CG0_0069Ce matin comme bien souvent, je me suis plongé dans la lecture du monde, qui, à défaut d’être instructive, reste néanmoins intéressante. Je me permets cette assertion considérant le fait que sur trois mois de lectures quasi quotidiennes, seul un article m’a ouvert à des réflexions véritablement nouvelles.

Certes tel n’est pas le but premier d’un quotidien, mais les articles de fonds devraient en être également une composante. A mon observation, deux analyses donc : ou ma culture est fort étendue, ou Le Monde et la presse en général ont perdu en facultés d’information et de réflexion…

Bref ce matin, une page intéressante et inconsciemment éminemment instructive sur la fameuse objectivité. Je vous donne à lire cet article (chut hein, sa reproduction est interdite…) :

Prison ferme pour Kemi Seba, fondateur de la Tribu Ka

Le fondateur de l'ex-Tribu Ka, Stellio Capo Chichi, alias Kemi Seba, 25 ans, a été condamné, le 9 février, par le tribunal correctionnel de Chartres (Eure-et-Loir), à cinq mois de prison, dont trois avec sursis, pour "outrages" envers le directeur de la sécurité publique du département.

Le leader de cet ancien groupuscule extrémiste noir, dissous en 2006, avait été interpellé la veille, à l'issue d'une altercation avec les policiers, sur le parking d'une grande surface de la ville, alors qu'il tentait de tenir un meeting.

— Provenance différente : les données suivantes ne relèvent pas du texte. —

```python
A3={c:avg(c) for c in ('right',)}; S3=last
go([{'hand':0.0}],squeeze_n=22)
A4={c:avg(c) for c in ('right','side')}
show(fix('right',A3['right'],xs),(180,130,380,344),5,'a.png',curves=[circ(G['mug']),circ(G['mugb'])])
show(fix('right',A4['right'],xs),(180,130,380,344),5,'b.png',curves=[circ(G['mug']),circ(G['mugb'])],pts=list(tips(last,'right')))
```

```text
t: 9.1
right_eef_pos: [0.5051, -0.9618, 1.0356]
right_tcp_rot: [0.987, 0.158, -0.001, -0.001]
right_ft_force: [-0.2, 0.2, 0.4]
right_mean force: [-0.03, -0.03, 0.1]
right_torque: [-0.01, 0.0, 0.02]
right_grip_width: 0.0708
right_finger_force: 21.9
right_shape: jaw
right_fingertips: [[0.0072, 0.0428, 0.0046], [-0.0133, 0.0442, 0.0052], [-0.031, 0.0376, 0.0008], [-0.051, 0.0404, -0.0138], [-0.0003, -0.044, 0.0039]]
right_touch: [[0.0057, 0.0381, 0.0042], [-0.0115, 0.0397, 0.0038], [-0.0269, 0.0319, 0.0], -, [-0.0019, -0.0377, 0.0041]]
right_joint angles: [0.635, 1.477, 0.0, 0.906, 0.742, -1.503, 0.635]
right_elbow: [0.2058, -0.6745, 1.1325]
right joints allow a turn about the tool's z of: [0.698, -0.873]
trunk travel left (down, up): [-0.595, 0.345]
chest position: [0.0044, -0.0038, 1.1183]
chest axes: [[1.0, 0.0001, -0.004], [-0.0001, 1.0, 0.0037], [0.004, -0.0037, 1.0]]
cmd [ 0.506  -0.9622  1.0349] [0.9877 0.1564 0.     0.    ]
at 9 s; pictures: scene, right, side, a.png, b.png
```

Deux autres militants, qui l'accompagnaient, Yédé Awo, 26 ans, et Cyrille Kamdem, 28 ans, étudiant en histoire, se sont vu infliger respectivement trois mois de prison, dont deux avec sursis, et deux mois, dont un avec sursis. Les trois hommes, qui étaient poursuivis dans le cadre d'une comparution immédiate, ont été écroués.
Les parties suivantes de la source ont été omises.